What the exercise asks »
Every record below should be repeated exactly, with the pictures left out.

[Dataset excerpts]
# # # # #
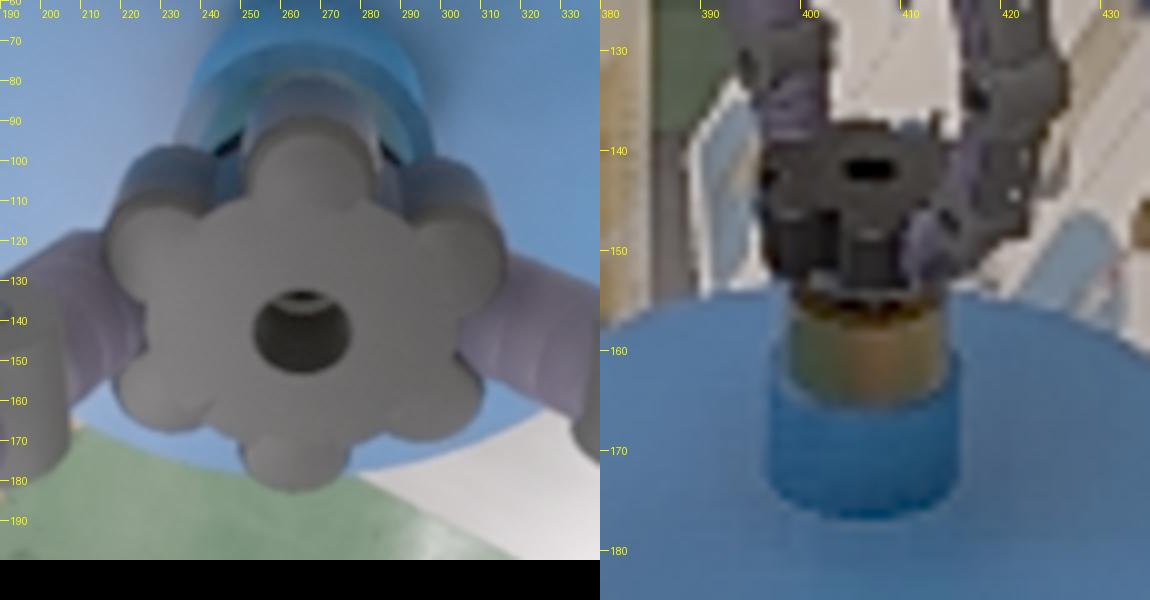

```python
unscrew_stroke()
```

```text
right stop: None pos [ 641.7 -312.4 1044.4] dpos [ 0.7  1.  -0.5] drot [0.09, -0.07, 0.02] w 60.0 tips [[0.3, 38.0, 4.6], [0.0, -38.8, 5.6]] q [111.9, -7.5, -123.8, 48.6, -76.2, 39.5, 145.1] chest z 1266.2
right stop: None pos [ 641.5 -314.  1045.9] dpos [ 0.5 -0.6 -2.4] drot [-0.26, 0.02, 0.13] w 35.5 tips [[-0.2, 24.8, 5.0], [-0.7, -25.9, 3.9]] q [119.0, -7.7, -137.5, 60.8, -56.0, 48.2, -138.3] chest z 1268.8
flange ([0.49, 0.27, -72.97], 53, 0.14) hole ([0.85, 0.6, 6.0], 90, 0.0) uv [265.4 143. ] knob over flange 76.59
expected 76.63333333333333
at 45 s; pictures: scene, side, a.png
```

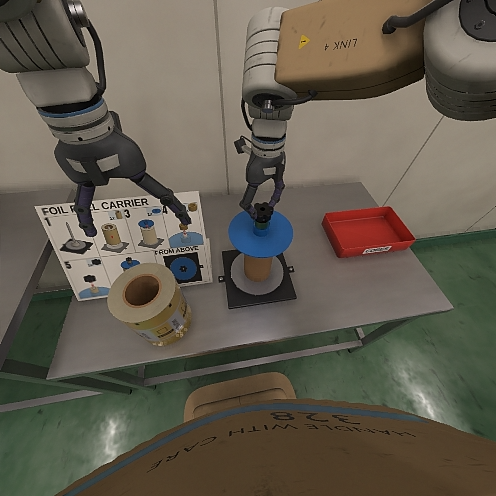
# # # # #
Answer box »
```python
unscrew_stroke()
```

```text
right stop: None pos [ 641.7 -312.4 1044.4] dpos [ 0.7  1.  -0.5] drot [0.09, -0.07, 0.02] w 60.0 tips [[0.3, 38.0, 4.6], [0.0, -38.8, 5.6]] q [111.9, -7.5, -123.8, 48.6, -76.2, 39.5, 145.1] chest z 1266.2
right stop: None pos [ 641.5 -314.  1045.9] dpos [ 0.5 -0.6 -2.4] drot [-0.26, 0.02, 0.13] w 35.5 tips [[-0.2, 24.8, 5.0], [-0.7, -25.9, 3.9]] q [119.0, -7.7, -137.5, 60.8, -56.0, 48.2, -138.3] chest z 1268.8
flange ([0.49, 0.27, -72.97], 53, 0.14) hole ([0.85, 0.6, 6.0], 90, 0.0) uv [265.4 143. ] knob over flange 76.59
expected 76.63333333333333
at 45 s; pictures: scene, side, a.png
```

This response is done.